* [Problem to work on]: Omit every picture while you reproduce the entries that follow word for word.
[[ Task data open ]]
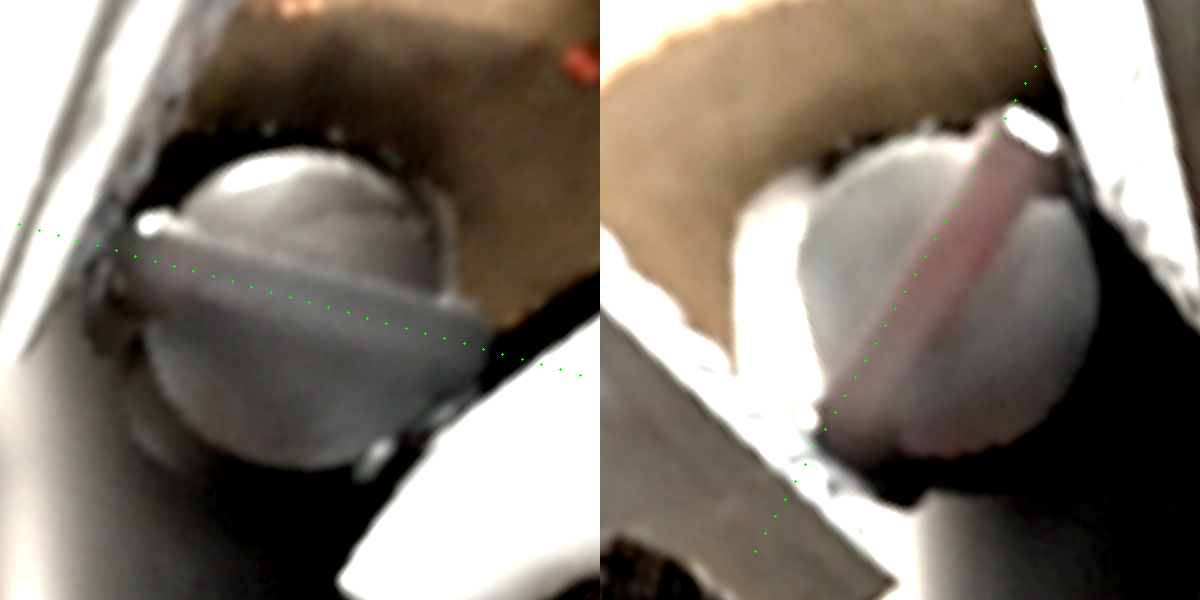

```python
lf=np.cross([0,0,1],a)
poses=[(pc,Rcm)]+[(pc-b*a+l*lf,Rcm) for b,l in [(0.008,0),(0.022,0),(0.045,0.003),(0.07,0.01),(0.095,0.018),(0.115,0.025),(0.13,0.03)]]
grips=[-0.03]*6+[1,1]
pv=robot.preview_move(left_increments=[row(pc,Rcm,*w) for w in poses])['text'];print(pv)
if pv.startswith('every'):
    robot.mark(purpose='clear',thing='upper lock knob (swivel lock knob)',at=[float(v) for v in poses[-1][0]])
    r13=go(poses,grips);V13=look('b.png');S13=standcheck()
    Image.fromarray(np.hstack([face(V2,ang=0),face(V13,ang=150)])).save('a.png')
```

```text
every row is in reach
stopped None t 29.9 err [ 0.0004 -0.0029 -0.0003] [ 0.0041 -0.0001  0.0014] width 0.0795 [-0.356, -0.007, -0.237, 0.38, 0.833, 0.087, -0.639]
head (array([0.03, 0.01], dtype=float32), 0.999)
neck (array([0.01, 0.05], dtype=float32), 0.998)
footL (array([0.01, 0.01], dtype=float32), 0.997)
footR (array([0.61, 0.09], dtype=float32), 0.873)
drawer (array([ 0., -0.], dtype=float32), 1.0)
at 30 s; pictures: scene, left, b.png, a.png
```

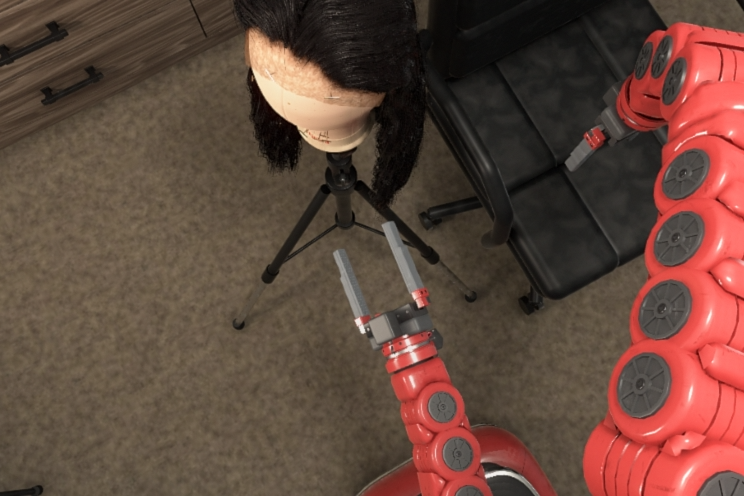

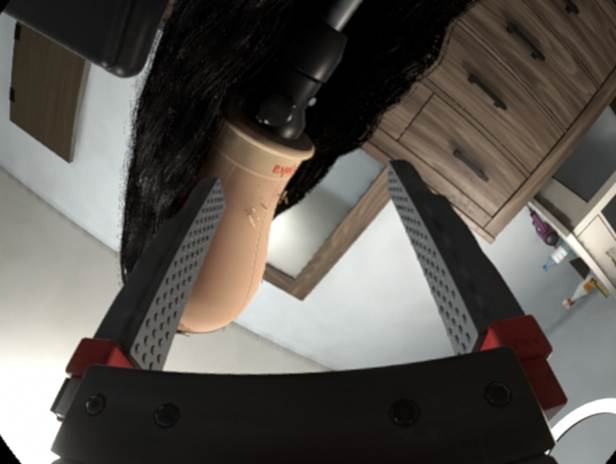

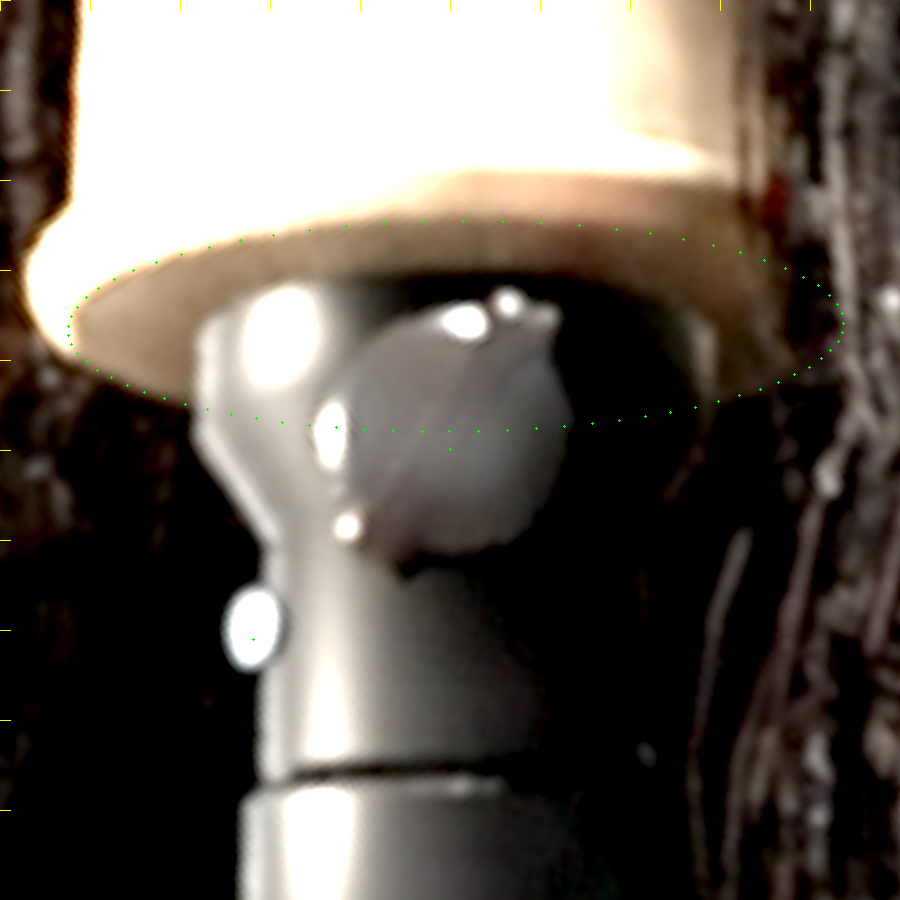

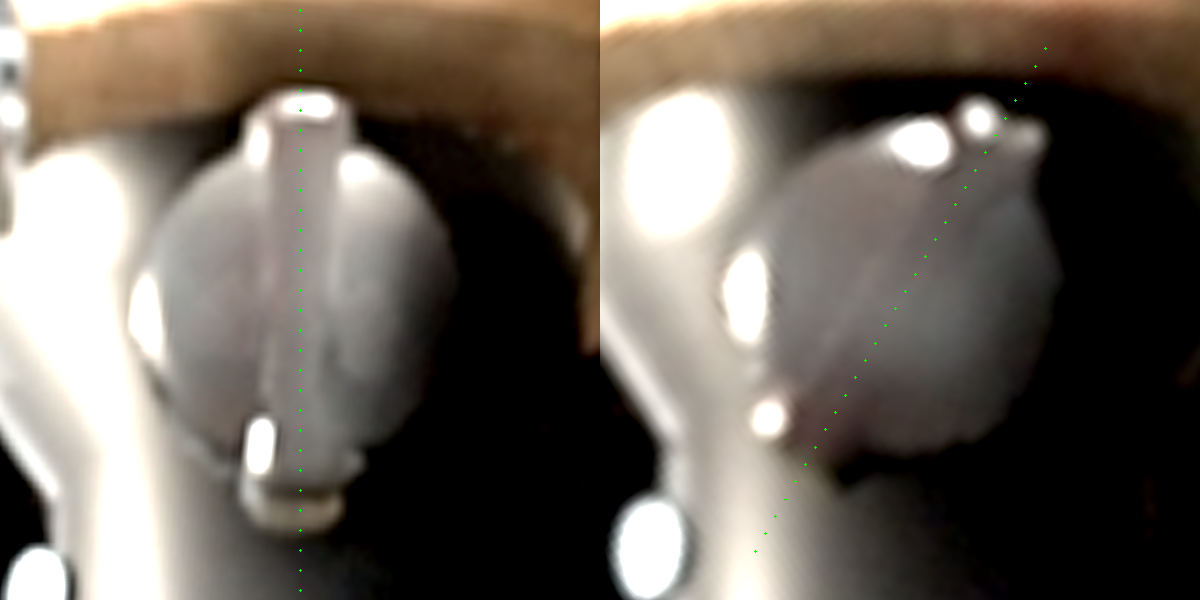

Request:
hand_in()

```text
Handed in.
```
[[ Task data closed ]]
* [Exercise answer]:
```python
lf=np.cross([0,0,1],a)
poses=[(pc,Rcm)]+[(pc-b*a+l*lf,Rcm) for b,l in [(0.008,0),(0.022,0),(0.045,0.003),(0.07,0.01),(0.095,0.018),(0.115,0.025),(0.13,0.03)]]
grips=[-0.03]*6+[1,1]
pv=robot.preview_move(left_increments=[row(pc,Rcm,*w) for w in poses])['text'];print(pv)
if pv.startswith('every'):
    robot.mark(purpose='clear',thing='upper lock knob (swivel lock knob)',at=[float(v) for v in poses[-1][0]])
    r13=go(poses,grips);V13=look('b.png');S13=standcheck()
    Image.fromarray(np.hstack([face(V2,ang=0),face(V13,ang=150)])).save('a.png')
```

```text
every row is in reach
stopped None t 29.9 err [ 0.0004 -0.0029 -0.0003] [ 0.0041 -0.0001  0.0014] width 0.0795 [-0.356, -0.007, -0.237, 0.38, 0.833, 0.087, -0.639]
head (array([0.03, 0.01], dtype=float32), 0.999)
neck (array([0.01, 0.05], dtype=float32), 0.998)
footL (array([0.01, 0.01], dtype=float32), 0.997)
footR (array([0.61, 0.09], dtype=float32), 0.873)
drawer (array([ 0., -0.], dtype=float32), 1.0)
at 30 s; pictures: scene, left, b.png, a.png
```





Request:
hand_in()

```text
Handed in.
```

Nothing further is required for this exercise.